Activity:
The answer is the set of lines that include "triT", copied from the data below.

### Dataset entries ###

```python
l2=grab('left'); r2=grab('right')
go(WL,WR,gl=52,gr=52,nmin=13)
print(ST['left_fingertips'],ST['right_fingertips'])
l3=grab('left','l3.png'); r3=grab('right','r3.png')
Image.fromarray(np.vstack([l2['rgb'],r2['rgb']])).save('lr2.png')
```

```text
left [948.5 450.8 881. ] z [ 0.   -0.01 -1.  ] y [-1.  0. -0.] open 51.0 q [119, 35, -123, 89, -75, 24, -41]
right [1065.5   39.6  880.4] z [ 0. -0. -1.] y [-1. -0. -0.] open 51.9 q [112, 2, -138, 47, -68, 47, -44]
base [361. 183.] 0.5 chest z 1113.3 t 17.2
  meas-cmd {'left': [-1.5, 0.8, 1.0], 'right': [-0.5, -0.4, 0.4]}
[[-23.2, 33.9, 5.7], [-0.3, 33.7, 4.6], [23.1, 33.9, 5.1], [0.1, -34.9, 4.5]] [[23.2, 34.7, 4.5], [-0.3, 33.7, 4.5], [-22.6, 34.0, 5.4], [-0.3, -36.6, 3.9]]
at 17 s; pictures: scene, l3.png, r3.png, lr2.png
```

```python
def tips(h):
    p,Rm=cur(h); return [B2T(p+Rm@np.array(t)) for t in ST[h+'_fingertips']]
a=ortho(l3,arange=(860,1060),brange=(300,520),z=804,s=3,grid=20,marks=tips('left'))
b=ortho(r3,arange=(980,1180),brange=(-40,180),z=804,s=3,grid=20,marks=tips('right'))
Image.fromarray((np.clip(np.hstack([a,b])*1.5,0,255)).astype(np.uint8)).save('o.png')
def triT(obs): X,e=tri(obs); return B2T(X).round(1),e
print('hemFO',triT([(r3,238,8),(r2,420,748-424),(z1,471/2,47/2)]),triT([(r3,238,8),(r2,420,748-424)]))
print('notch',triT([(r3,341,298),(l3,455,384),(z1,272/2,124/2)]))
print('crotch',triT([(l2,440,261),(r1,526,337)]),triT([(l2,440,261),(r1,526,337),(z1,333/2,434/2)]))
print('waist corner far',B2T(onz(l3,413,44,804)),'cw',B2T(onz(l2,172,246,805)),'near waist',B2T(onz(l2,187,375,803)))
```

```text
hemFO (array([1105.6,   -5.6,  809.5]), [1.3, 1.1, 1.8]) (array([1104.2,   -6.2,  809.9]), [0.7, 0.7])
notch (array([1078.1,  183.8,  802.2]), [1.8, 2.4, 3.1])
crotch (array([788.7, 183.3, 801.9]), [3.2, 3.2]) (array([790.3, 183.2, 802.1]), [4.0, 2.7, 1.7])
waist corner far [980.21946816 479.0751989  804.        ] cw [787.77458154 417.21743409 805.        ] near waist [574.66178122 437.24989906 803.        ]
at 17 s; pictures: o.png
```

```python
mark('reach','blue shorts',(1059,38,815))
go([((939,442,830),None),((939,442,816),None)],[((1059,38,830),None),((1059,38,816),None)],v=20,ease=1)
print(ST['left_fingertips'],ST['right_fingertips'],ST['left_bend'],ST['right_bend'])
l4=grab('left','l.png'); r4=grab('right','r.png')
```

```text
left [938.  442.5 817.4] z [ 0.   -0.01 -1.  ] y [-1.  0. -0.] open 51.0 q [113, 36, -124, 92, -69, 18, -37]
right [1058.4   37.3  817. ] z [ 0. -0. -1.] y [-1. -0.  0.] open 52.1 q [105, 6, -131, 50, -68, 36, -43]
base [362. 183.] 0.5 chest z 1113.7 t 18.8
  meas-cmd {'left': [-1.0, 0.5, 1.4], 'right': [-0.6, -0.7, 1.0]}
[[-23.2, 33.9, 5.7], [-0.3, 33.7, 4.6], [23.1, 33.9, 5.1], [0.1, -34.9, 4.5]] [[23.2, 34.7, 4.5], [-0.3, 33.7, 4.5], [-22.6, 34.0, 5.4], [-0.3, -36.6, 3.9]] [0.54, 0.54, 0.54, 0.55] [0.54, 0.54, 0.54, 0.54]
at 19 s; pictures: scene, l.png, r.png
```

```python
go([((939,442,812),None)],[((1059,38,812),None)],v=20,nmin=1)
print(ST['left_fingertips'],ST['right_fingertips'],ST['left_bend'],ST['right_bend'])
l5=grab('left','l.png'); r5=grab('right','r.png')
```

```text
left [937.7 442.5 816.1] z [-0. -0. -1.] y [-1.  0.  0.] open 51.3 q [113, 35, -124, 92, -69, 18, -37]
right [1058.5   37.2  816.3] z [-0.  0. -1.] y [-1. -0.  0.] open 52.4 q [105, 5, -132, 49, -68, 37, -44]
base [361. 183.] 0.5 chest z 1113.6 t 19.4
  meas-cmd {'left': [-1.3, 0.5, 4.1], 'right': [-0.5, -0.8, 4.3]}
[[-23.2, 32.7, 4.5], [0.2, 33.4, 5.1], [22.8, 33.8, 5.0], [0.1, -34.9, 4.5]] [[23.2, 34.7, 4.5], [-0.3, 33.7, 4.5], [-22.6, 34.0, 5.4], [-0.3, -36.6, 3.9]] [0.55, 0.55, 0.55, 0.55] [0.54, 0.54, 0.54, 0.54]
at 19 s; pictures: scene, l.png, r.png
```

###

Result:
def triT(obs): X,e=tri(obs); return B2T(X).round(1),e
print('hemFO',triT([(r3,238,8),(r2,420,748-424),(z1,471/2,47/2)]),triT([(r3,238,8),(r2,420,748-424)]))
print('notch',triT([(r3,341,298),(l3,455,384),(z1,272/2,124/2)]))
print('crotch',triT([(l2,440,261),(r1,526,337)]),triT([(l2,440,261),(r1,526,337),(z1,333/2,434/2)]))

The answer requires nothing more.